A lot of this is about identification. The people and places and things you identify with have a profound impact on what sorts of arguments you are going to find acceptable.  I don't necessarily agree that "their identification with Israel is stronger than their identification with America"; I think many of Israel's American advocates see no difference whatsoever. Israel and America are two sides of the same coin; two "shining cities on the hill" in a world of darkness.  They aren't just allies, but friends and brothers.  To benefit Israel IS to benefit America, and the rest of the world can go hang. (As we've seen here.)

That's how any conflicts or "libels" can be resolved: you don't have "divided" loyalties. You have one loyalty: to "Israel-America."

(This is, by the way, not to say that Israel dictates American foreign policy or domestic policy or any of that nonsense.  It's just about identification.)

Sully goes on again, discussing his own situation:


Tribalism, of course, is universal. It is by no means the exclusive property of Jewish Americans. Irish-Americans retain a similar knee-jerk alliance with entities that plenty of people in Ireland find repugnant - just as Israelis are far more candid in their debates than Americans are. Trust me, in my own family, I know the nature of this kind of identification and the righteousness of it in many instances.
People these days tend to forget the "Troubles", and what it meant to Irish-Americans. A lot of the accusations that are levelled at Jewish-Americans today about "divided loyalties" and an over-focus on what was going on in the Home Country were far more accurate when it came to Irish-Americans. Without Irish-American fundraising, for example, the various armed groups and militias (and, yes, terrorist orgs) that fought in Northern Ireland would have closed up shop long, long before that conflict ended.  People were openly supportive of the IRA and its various militant offshoots—and let us not forget, that was a religious conflict between Catholics and Protestants.
That's something that a lot of Jewish-Americans who lose their minds at the accusation of over-identification with Israel seem to forget.
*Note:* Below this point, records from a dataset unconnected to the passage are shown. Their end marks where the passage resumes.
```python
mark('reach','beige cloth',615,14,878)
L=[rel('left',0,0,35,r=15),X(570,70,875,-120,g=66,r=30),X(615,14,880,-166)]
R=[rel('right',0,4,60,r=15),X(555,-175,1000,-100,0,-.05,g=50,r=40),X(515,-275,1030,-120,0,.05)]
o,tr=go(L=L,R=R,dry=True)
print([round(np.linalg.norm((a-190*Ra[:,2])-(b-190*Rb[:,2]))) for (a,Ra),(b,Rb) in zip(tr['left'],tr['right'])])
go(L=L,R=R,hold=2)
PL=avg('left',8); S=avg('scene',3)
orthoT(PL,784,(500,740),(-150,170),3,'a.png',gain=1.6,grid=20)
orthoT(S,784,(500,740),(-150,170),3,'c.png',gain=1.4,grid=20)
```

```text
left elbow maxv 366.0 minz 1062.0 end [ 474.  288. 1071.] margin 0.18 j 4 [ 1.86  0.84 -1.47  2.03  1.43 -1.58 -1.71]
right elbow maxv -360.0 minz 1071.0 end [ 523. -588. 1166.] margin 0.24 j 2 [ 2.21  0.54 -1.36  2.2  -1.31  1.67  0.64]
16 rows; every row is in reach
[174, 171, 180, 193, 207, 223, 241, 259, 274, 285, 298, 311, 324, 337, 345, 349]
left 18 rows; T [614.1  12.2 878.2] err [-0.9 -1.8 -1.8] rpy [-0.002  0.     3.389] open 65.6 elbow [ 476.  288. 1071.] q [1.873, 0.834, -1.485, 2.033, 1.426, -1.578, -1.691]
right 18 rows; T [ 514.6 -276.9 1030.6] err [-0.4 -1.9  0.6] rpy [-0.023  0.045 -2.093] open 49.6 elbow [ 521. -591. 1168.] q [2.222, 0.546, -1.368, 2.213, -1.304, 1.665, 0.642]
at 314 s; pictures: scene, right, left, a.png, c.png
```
While the Holocaust was a unique evil, and the plight of the Jews during their years without a homeland was tragic, this sense of nationalist identification isn't unique at all. It happens with Turks and Irishmen, Indians and Chinese, Serbs and Lebanese, Greeks and Colombians, Cubans and Bosnians. It happens with EVERYBODY

It's not special. It's common. Boringly, dully common.

Go read the whole piece. It's excellent, even if I disagree with a lot of it. There's an excerpt from Glenn Greenwald, for example, that I didn't cover but is worth checking out. I still have no idea what's happened to Sully, but I won't complain.